Tag Archives: Climate Change

Why You Should Cool Your Bananas

An existential threat looms in our near future.  The media relentlessly reminds us of it, and whether you wake up worrying about it each day, or turn a blind eye, we have an out-of-control freight train headed directly our way.  You know what I’m talking about, but I’ll say it – We have a Banana Crisis. 

Scientists tell us that bananas are being ravaged by an uncontrollable disease called Black Sigatoka.  I know it sounds like a Jamaican reggae band, but it’s the real name of this banana disease – I swear.  (Google it if you don’t believe me.) 

Can we even imagine living in a banana-less world?

The good news is that banana scientists are adamant that we will ALWAYS have bananas – just not the normal kind. 

Four hundred million Earthly people eat 30 BILLION dollars of bananas every year.  Now – THAT’S A LOT OF BANANAS!  But here’s the thing.  Most people eat normal bananas.  Here are normal bananas –

Normal bananas are long, yellow, and extremely delicious.  We grew up eating normal bananas. In fact, normal bananas even costarred in one of our favorite childhood books – Curious George.  There is only one bad thing about these bananas.  They turn brown faster than Joey Chestnut can swallow a hotdog.

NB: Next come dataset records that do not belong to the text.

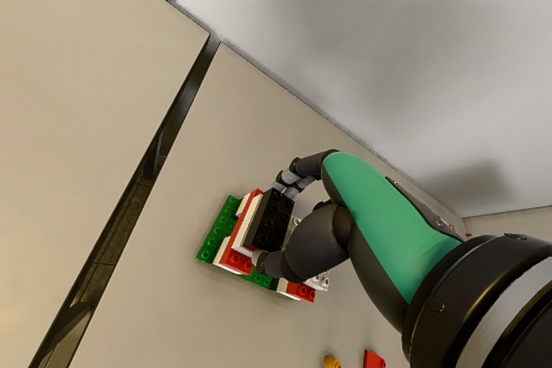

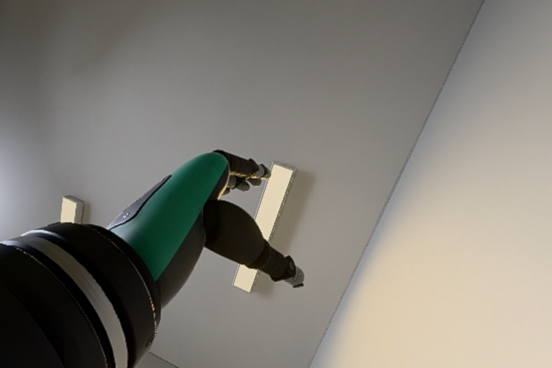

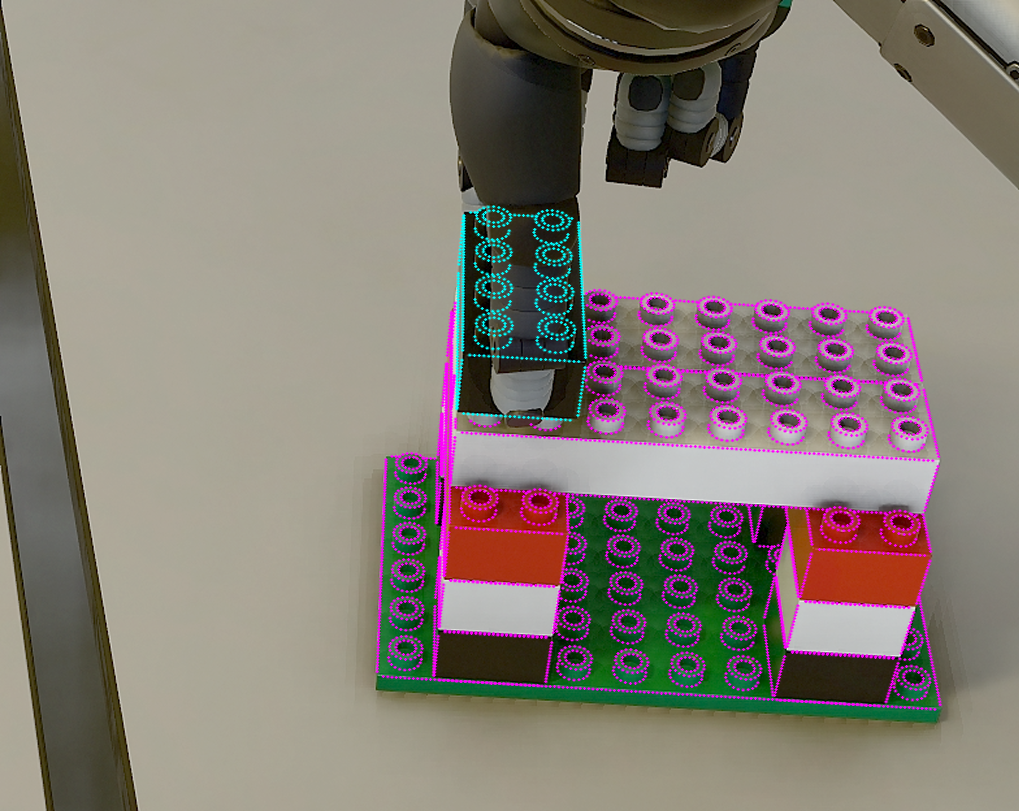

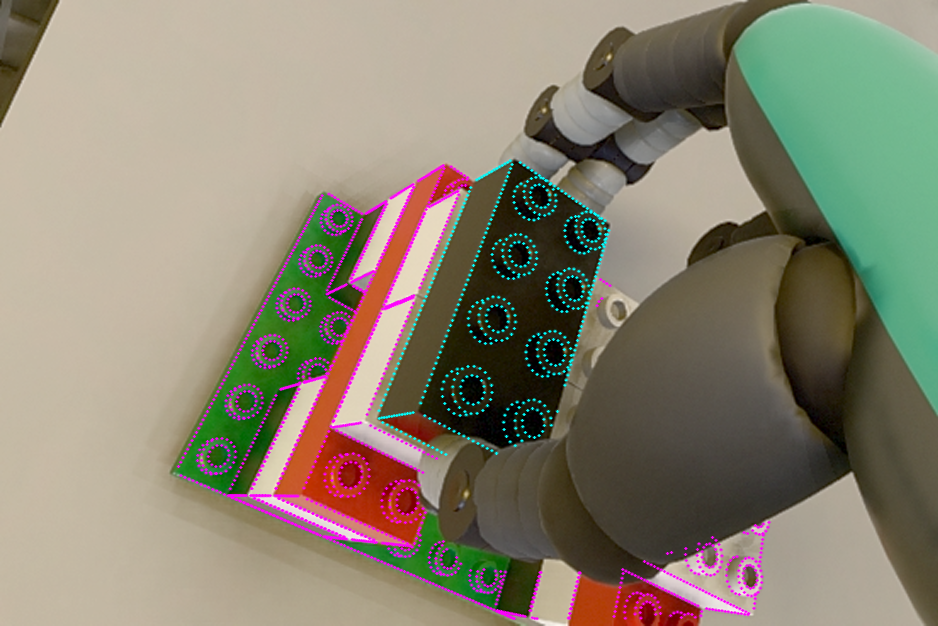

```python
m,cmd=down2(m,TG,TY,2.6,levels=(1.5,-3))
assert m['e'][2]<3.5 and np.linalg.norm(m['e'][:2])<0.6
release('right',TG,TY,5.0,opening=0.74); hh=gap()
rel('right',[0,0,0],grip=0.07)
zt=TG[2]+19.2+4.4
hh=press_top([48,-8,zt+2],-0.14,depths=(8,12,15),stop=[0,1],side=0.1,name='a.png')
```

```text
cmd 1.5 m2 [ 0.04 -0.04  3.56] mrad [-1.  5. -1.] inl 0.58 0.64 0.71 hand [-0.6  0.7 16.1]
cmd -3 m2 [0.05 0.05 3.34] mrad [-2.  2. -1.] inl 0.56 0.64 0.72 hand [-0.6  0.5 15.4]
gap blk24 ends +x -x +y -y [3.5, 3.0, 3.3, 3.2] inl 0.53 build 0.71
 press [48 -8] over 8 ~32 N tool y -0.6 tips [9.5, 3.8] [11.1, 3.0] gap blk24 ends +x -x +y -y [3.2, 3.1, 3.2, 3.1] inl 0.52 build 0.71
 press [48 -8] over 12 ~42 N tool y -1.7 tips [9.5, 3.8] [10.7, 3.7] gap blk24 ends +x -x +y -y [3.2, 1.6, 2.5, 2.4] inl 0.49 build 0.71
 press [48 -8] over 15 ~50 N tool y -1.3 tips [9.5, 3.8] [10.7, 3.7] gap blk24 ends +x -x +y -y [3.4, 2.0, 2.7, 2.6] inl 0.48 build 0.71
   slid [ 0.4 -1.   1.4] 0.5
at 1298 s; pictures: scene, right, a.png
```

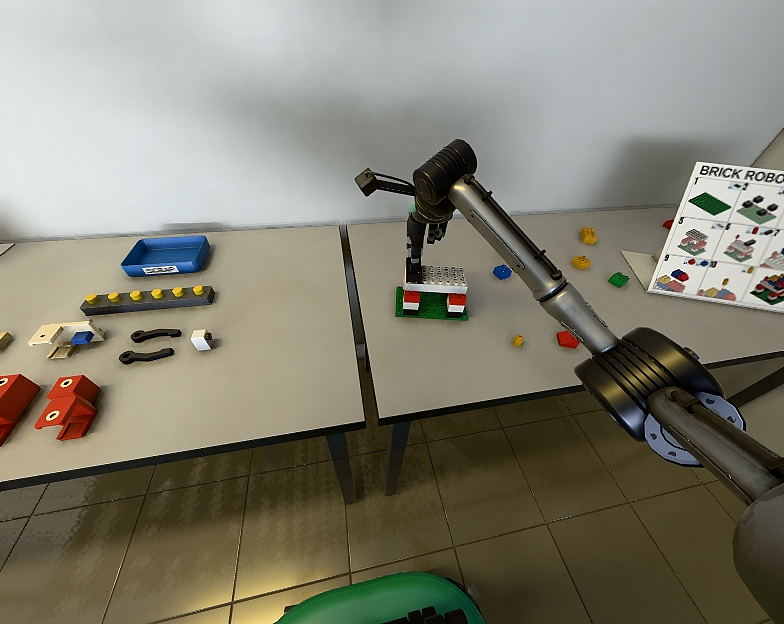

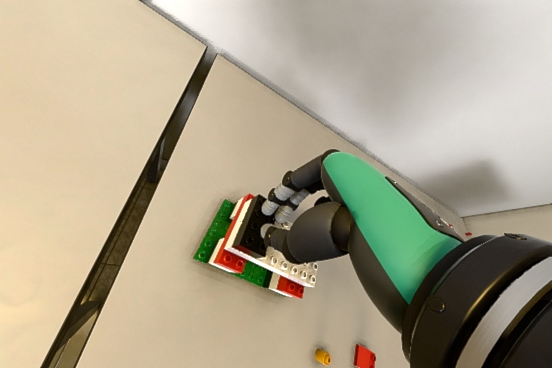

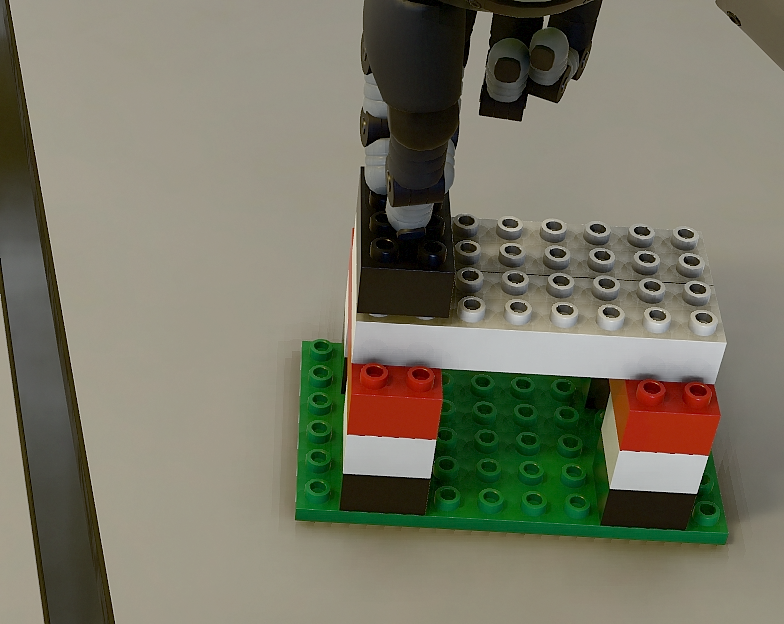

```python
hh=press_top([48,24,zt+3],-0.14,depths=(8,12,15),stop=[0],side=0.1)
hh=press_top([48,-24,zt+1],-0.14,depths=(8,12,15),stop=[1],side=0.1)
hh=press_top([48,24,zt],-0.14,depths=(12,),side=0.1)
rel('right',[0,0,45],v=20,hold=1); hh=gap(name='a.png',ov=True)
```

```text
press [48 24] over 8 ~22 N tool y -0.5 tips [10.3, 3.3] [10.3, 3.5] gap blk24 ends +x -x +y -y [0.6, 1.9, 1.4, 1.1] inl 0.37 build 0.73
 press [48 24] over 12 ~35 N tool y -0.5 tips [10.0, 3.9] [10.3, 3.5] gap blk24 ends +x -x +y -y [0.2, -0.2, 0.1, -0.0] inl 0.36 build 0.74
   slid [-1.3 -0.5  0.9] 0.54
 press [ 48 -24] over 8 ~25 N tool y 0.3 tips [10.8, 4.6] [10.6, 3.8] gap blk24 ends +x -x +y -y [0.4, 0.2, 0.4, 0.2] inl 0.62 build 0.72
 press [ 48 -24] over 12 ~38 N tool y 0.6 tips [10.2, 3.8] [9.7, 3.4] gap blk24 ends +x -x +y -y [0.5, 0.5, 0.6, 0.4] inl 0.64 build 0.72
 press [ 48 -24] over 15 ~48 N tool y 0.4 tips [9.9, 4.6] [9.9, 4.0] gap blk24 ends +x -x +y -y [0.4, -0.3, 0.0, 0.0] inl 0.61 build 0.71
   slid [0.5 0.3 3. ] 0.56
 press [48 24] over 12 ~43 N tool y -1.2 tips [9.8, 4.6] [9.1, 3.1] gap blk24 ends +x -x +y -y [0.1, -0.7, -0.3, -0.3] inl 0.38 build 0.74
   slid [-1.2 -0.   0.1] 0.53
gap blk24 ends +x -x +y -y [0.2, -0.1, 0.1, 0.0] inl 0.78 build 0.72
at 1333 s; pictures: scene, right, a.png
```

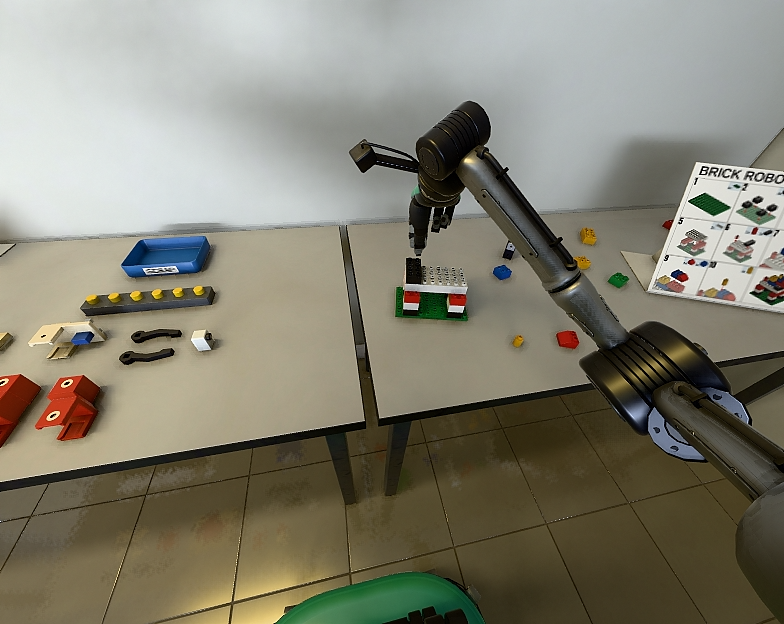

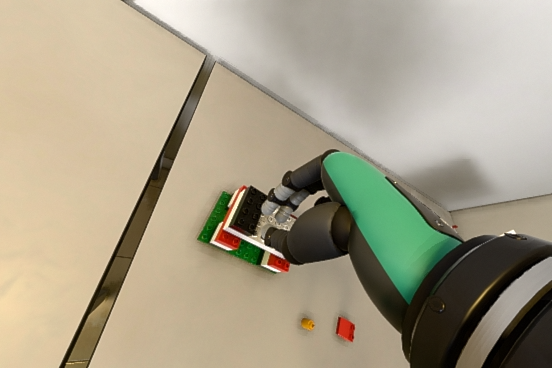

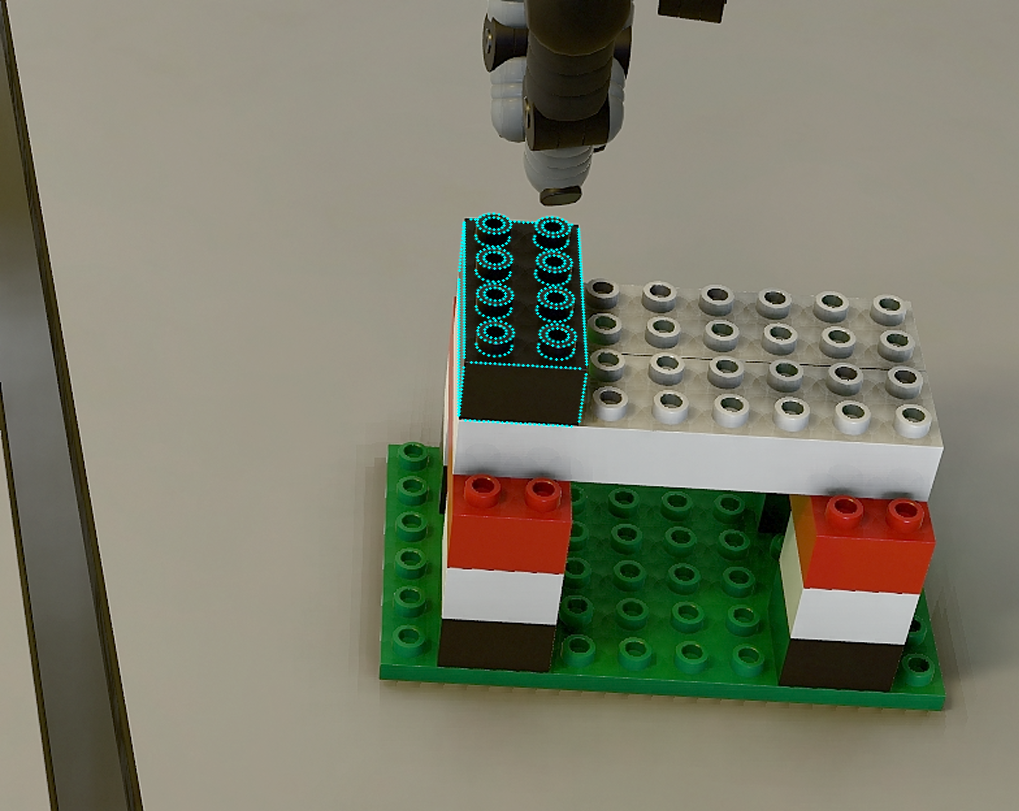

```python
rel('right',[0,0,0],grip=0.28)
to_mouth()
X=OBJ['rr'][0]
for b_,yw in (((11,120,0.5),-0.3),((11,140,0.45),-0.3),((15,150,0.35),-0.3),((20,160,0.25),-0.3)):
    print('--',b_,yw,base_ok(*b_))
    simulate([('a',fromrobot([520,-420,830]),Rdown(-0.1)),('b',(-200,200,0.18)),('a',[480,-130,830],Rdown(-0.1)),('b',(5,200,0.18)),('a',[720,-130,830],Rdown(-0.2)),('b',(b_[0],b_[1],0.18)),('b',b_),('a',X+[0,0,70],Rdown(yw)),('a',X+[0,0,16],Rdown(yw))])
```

BUT banana scientists tell us that there are many other varieties of bananas.  Here is an example –

Many of these unpopular bananas are called “plantains.”  “Plantain,” is the Latin word for “Weird.”  Plantains are strange green bananas.  The main difference in the taste between plantains and normal bananas is that they cost their weight in gold.

Of course, our favorite banana is the Chiquita banana.  Chiquita is Brazilian for “normal.”  We grew up eating normal bananas, and that’s the way God fearing pro-banana Americans want to keep it.Side note:  I started searching for a vintage Chiquita banana advertisement and came across another vintage ad that has ABSOLUTELY NOTHING to do with bananas.  However, as your primary source of scientific information, I felt a duty to immediately bring it to your Medical attention.  Here it is –

So if you learn anything from this story about the banana crisis, learn that if you or anyone you care about gets pregnant, start smoking Nico Time brand cigarettes immediately.  Your baby’s life depends on it.

Now back to our regularly scheduled banana crisis –

As I said.  I simply cannot imagine living in a banana-less world.  So, I’m “thinking globally, and acting locally.”  I’m planting a Chiquita Banana tree in my front yard.  If we’re lucky, and Global Warming keeps up its rapid pace, I’ll be up to my armpits in fresh bananas.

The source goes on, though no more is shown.